When I was a child, I’d often spend evening time with my grandfather watching cartoons and re-runs of old westerns. In every town in the Old West there was a saloon, and often on the wall of the saloon there would be a sign with some variant of “Guns on the table.”

Why would owners want people entering the saloon to put their guns on top of the table, rather than allowing them to remain in the holster? Because in a world in which everyone was carrying a gun, it was common for short-tempers to be triggered (literally) over something as simple as a bad hand of cards or a spilled drink. At least with the guns on the table everyone was on equal footing, with the danger clearly in sight.

There’s no delicate way to say this: many of us carry weapons. Not literal weapons (most likely), but figurative ones, and we get trigger happy the moment we experience something we don’t like. We fire off an e-mail bomb, or shoot back words that do significant damage to our relationships and credibility as a leader or employee.

For example, when we hear feedback that we don’t like we immediately get defensive and lash out at the other person. Perhaps we feel the need to go on the attack when we aren’t getting the attention we want from our manager’s manager. Maybe we lash out behind someone’s back when we don’t like the way they are conducting their work.

But here is the problem with our trigger happy ways: eventually people will stop speaking the truth to you. They will avoid delivering any news that might set you off. You will be profoundly disconnected from reality.

We need other people in our lives to tell us the truth. If we immediately get defensive when they tell us something we don’t like, we will lose key allies in our journey of growth. If you manage a team, your trigger happy ways will eventually destroy the culture of your team.

Strategies for putting your weapons on the table:

1. Receive feedback openly, and non-judgmentally.

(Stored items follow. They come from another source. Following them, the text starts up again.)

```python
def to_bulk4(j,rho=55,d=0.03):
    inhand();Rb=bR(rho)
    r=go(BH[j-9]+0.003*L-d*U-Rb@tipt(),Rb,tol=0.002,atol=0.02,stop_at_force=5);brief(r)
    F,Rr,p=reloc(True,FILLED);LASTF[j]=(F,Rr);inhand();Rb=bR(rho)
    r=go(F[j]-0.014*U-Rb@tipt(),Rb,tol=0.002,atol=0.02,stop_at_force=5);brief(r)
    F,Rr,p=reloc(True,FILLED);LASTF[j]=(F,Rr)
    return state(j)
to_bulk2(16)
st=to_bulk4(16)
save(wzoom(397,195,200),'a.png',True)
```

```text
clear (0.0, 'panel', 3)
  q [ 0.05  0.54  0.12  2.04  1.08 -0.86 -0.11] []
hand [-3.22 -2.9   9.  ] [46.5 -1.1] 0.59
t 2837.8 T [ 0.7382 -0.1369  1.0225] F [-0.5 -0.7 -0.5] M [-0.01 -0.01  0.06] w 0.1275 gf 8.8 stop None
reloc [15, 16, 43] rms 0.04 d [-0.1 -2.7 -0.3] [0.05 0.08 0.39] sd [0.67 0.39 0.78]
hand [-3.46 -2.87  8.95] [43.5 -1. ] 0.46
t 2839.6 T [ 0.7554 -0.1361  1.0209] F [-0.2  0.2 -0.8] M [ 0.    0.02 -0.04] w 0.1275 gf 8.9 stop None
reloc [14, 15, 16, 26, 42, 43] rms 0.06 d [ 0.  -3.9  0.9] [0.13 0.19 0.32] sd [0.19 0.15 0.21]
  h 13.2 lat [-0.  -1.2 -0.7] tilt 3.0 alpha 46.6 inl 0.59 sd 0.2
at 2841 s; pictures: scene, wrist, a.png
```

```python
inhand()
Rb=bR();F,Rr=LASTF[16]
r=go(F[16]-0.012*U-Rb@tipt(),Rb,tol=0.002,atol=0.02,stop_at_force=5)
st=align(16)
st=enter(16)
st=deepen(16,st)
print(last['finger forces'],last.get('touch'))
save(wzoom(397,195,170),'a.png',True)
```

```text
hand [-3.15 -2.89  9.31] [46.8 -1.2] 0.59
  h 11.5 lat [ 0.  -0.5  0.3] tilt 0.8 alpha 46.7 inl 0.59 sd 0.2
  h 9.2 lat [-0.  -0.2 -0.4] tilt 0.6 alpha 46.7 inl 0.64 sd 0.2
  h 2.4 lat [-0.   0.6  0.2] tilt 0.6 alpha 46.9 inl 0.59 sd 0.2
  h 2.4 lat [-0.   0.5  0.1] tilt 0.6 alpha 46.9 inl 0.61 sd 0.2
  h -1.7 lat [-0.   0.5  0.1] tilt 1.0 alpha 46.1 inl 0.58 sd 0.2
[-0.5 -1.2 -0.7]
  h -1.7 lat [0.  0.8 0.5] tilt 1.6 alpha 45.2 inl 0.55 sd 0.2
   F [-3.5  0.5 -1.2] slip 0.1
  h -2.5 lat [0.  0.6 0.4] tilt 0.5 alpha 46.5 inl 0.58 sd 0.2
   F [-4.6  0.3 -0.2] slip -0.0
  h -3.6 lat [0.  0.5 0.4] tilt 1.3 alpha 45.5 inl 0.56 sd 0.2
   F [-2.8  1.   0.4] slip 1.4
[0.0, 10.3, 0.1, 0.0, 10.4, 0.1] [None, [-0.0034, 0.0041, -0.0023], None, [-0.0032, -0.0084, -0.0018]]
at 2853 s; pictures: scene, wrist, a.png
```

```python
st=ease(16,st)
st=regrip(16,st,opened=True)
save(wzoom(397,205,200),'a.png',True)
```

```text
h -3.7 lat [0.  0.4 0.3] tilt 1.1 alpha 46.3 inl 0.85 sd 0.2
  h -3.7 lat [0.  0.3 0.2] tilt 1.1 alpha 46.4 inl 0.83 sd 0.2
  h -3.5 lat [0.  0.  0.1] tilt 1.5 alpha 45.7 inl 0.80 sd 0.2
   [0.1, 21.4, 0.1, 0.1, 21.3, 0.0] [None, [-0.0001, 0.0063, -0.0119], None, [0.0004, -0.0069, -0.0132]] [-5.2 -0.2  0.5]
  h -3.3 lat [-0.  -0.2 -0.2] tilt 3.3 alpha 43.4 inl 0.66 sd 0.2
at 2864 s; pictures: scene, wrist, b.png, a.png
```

It may be the case that the other person is completely in the wrong, and it may be that you are being treated unfairly, but feedback is just feedback, nothing more. You can apply what is useful, and discard the rest.
2. Refuse to shoot someone in the back or under the table. Strive to avoid the hallway conversations and behind-the-back gossip that often plagues the workplace. It will eventually catch up with you.
3. Stay calm in the face of a showdown. An arms race can easily develop when someone else gets defensive in a meeting or personal conversation, but someone has to be the responsible one. Let it be you. Strive to defuse the situation by refusing to one-up the other person’s aggression.

In any healthy team environment there will be conflict. If it’s a high-functioning team, you want people fighting over ideas. However, the fighting must occur within the confines of a safe environment, and must be over the work itself, not between personalities.

If growth is important to you, then you must be willing to listen to, and implement valuable feedback even when you don’t like it. Put your guns on the table.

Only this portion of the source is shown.